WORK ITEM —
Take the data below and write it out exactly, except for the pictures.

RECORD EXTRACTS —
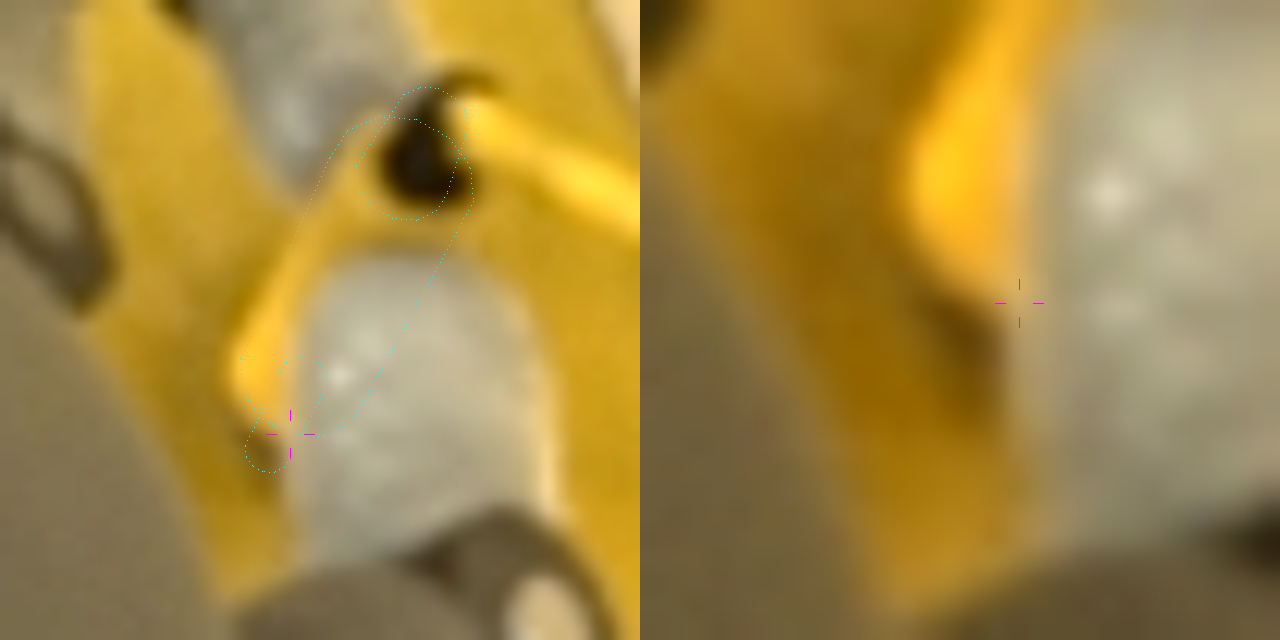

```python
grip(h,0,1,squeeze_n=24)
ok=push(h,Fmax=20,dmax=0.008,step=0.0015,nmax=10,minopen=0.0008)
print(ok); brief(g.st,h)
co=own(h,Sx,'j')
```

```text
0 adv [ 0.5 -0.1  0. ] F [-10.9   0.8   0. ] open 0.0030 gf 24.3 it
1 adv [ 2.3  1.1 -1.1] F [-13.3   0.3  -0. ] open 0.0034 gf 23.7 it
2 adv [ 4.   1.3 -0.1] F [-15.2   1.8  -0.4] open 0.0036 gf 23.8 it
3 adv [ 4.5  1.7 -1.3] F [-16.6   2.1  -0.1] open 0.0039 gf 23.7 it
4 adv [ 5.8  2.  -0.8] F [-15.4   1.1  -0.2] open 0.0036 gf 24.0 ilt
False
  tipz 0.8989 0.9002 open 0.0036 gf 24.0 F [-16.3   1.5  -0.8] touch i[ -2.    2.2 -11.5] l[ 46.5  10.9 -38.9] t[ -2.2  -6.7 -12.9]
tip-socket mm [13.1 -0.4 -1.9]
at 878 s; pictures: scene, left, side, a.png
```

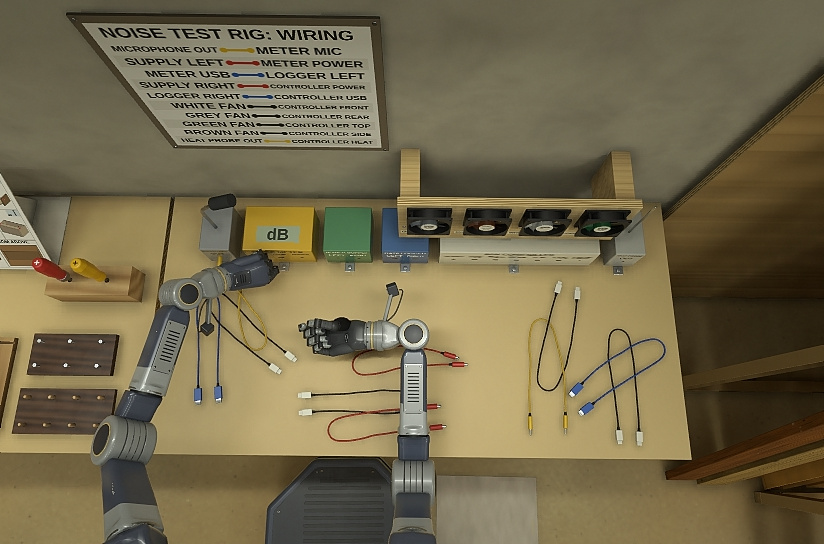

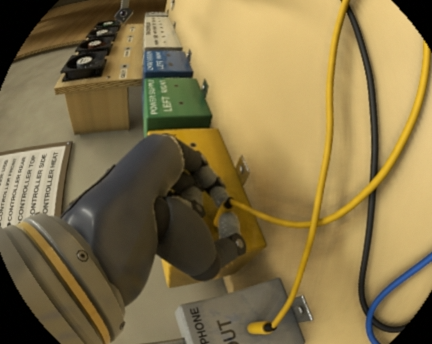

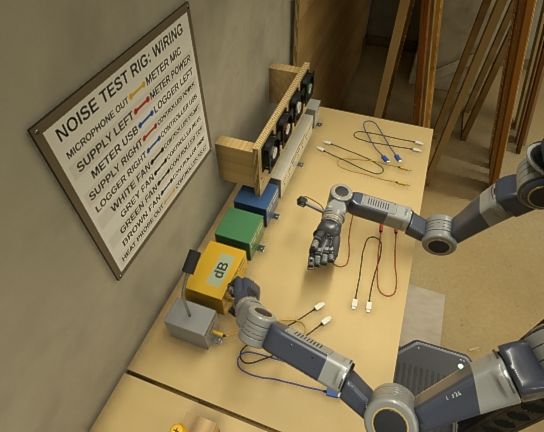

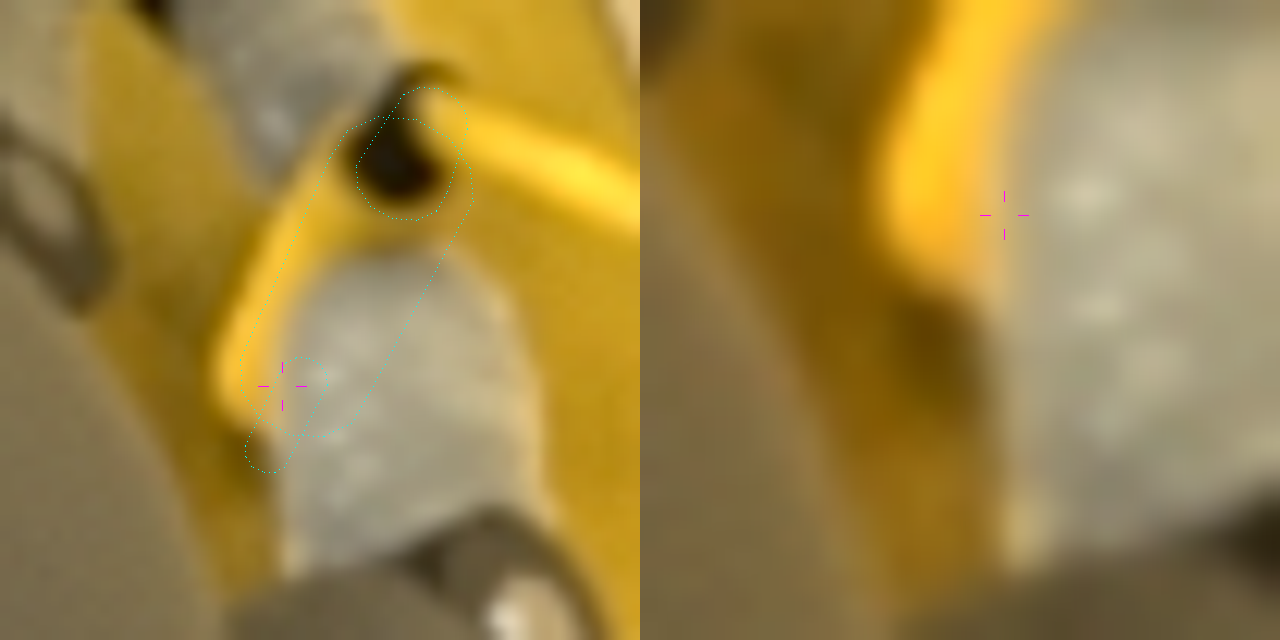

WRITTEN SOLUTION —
```python
grip(h,0,1,squeeze_n=24)
ok=push(h,Fmax=20,dmax=0.008,step=0.0015,nmax=10,minopen=0.0008)
print(ok); brief(g.st,h)
co=own(h,Sx,'j')
```

```text
0 adv [ 0.5 -0.1  0. ] F [-10.9   0.8   0. ] open 0.0030 gf 24.3 it
1 adv [ 2.3  1.1 -1.1] F [-13.3   0.3  -0. ] open 0.0034 gf 23.7 it
2 adv [ 4.   1.3 -0.1] F [-15.2   1.8  -0.4] open 0.0036 gf 23.8 it
3 adv [ 4.5  1.7 -1.3] F [-16.6   2.1  -0.1] open 0.0039 gf 23.7 it
4 adv [ 5.8  2.  -0.8] F [-15.4   1.1  -0.2] open 0.0036 gf 24.0 ilt
False
  tipz 0.8989 0.9002 open 0.0036 gf 24.0 F [-16.3   1.5  -0.8] touch i[ -2.    2.2 -11.5] l[ 46.5  10.9 -38.9] t[ -2.2  -6.7 -12.9]
tip-socket mm [13.1 -0.4 -1.9]
at 878 s; pictures: scene, left, side, a.png
```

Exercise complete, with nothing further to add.